Ihm war gar nicht aufgefallen, dass ihre Fahrgelegenheit bereits angehalten hatte. „Entschuldige, Kleines. Ich war in Gedanken."
Sie erwiderte sein aufmunterndes Lächeln und ließ sich von ihm aus der Kutsche helfen.
Seine Tochter anzumelden stellte keine Herausforderung dar. Der Leiter musste sie beide nur sehen und er war mehr als bereit, alles in die Wege zu leiten. Pünktlich zur ersten Stunde standen sie vor dem richtigen Klassenraum. Eilean kaute aufgeregt auf ihrer Lippe herum.
„Wie ist Schule so?"
Dieses Mal war sein Lächeln echt. „Du kommst aber früh auf die Idee, zu fragen."
Vorwurfsvoll sah sie ihn an. „Ich bin neugierig."
Er hockte sich vor ihr hin und strich ihr sanft über die Wange. „Du wirst viele andere Wesen kennenlernen und ganz viele interessante Geschichten hören. Geschichten, die dir noch keiner erzählt hat." Als es läutete, drückte er ihr aufmunternd die Hand. „Vergiss nicht, uns nachher zu erzählen, was du gelernt hast."
Mit diesem Versprechen verschwand seine Kleine im Klassenzimmer.

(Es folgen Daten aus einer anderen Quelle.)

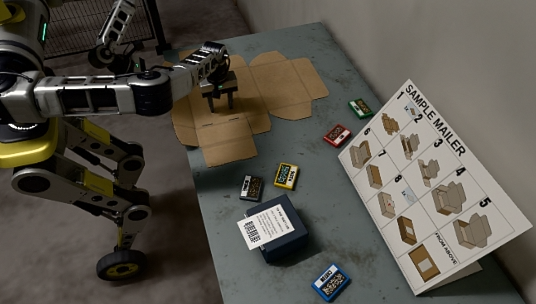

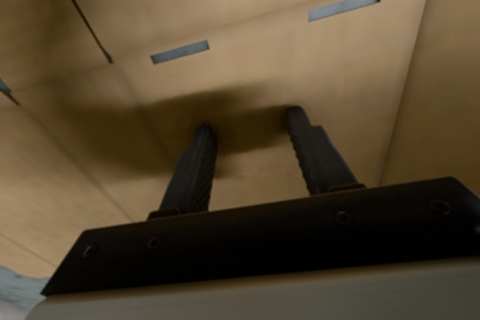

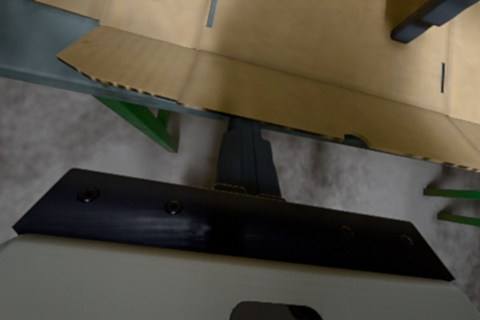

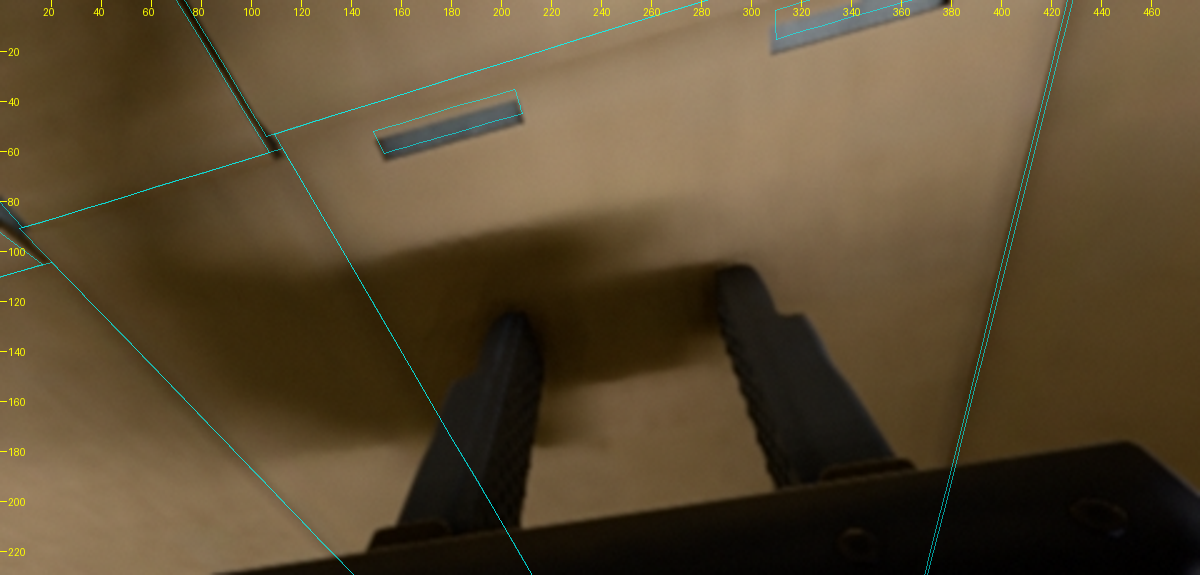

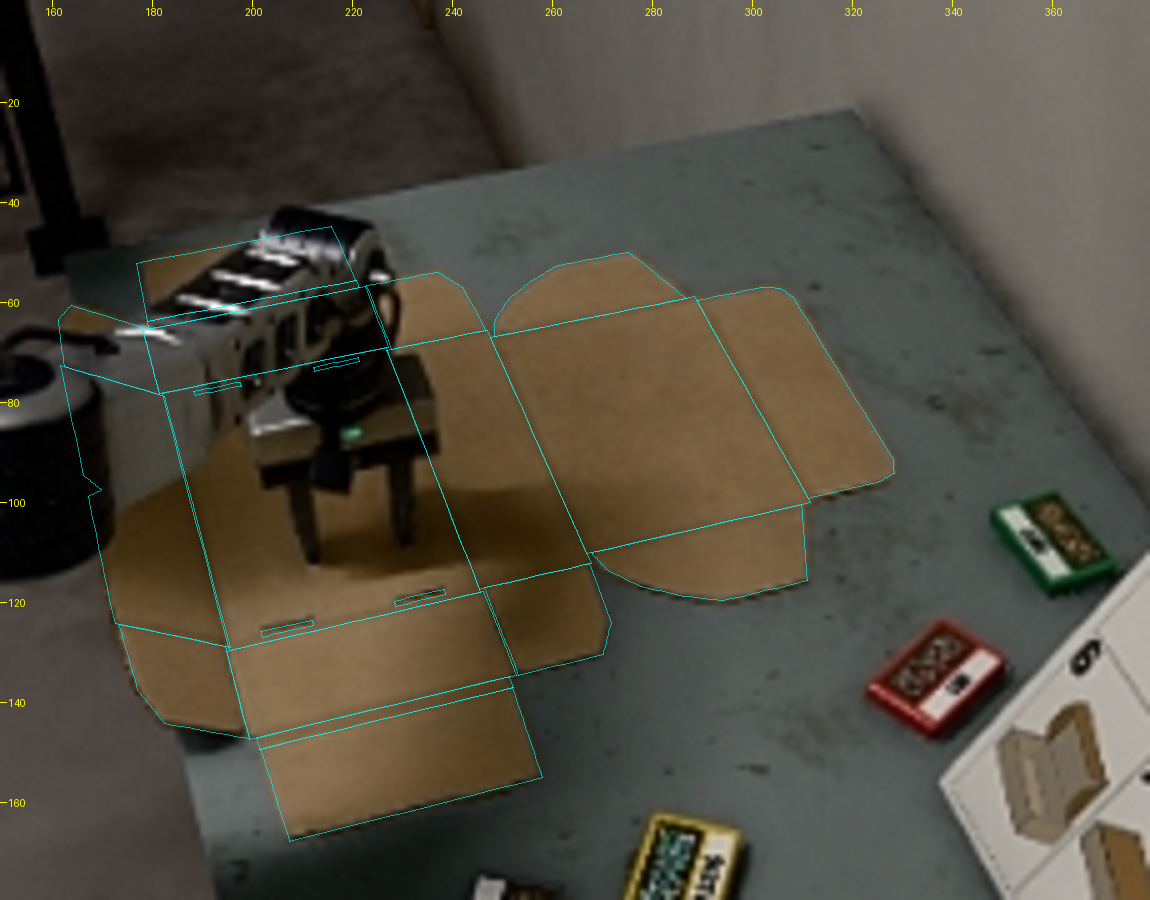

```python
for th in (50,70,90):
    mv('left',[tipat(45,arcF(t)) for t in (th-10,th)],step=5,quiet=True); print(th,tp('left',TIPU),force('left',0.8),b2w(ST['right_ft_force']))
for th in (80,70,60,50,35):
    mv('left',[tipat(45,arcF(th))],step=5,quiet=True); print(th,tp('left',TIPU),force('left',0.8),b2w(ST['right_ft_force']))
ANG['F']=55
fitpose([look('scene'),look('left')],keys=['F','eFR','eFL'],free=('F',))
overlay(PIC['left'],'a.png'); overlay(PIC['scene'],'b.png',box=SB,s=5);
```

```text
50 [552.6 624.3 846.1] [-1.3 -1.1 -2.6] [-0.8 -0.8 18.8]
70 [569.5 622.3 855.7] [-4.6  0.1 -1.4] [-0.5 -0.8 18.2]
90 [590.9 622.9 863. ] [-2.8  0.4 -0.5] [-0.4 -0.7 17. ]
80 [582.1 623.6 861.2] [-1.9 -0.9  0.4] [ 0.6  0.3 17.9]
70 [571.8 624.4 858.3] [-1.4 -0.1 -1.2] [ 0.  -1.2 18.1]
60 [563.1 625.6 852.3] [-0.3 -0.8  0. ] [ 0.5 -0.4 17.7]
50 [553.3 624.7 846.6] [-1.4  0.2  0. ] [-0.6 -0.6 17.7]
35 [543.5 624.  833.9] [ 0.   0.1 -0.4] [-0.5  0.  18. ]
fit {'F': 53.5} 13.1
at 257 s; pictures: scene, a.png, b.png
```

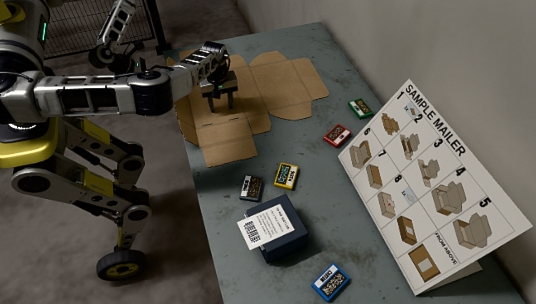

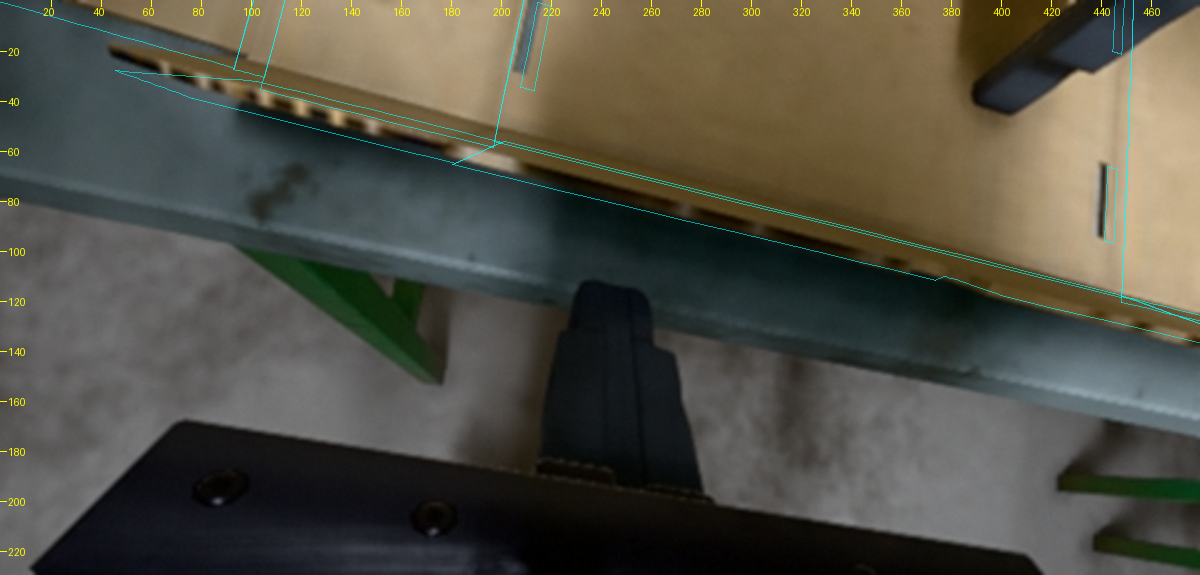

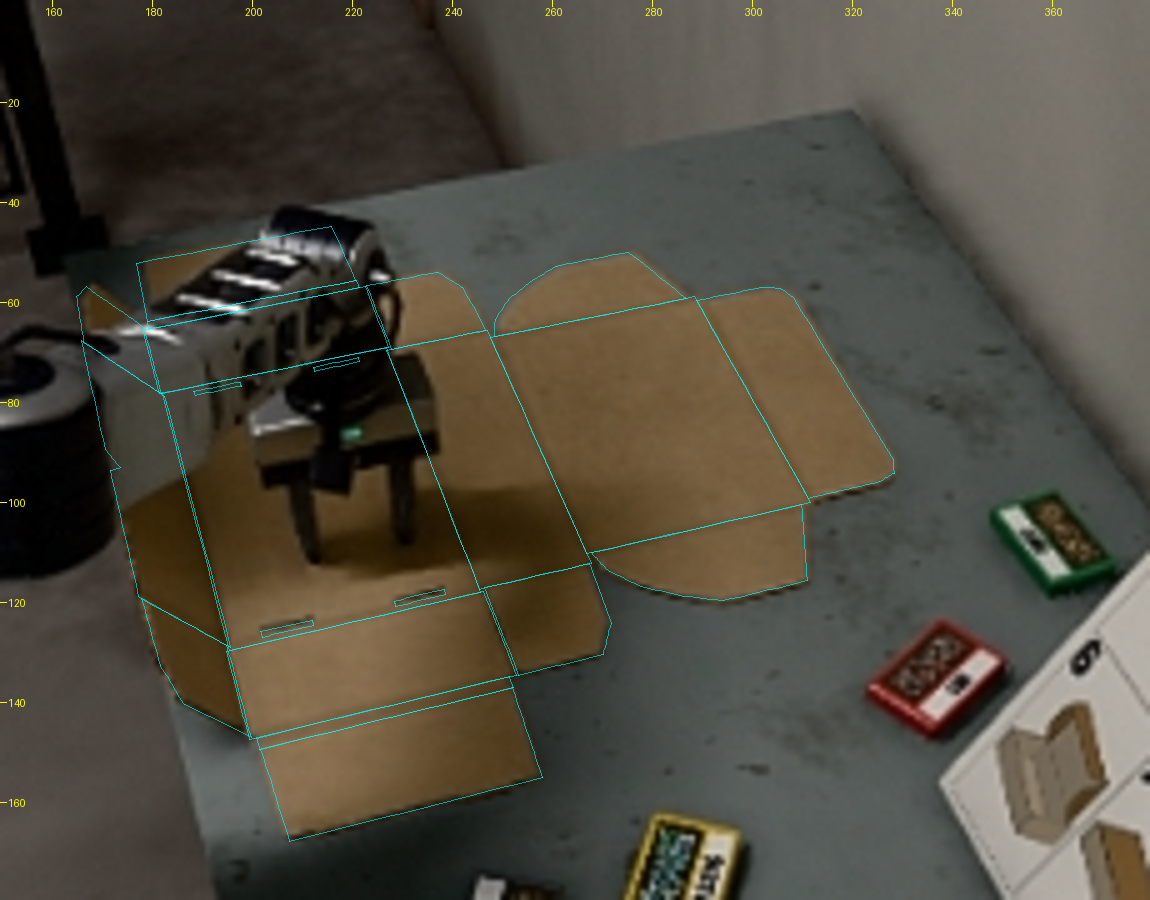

Vermutlich war sie taffer, als er es gerne hätte. Auf dem Weg nach draußen nickte er den Wachen knapp zu. Natürlich wurde seine Tochter bewacht. Niemals hätte er sie ohne Wachschutz vor die Tür gelassen.
Zuhause angekommen sah er nach Ria. Sie schlief noch immer tief und fest. Schweren Herzens widmete er sich seiner Arbeit. Für seine Frau konnte er momentan nichts tun, sie musste ihren Schock alleine überwinden.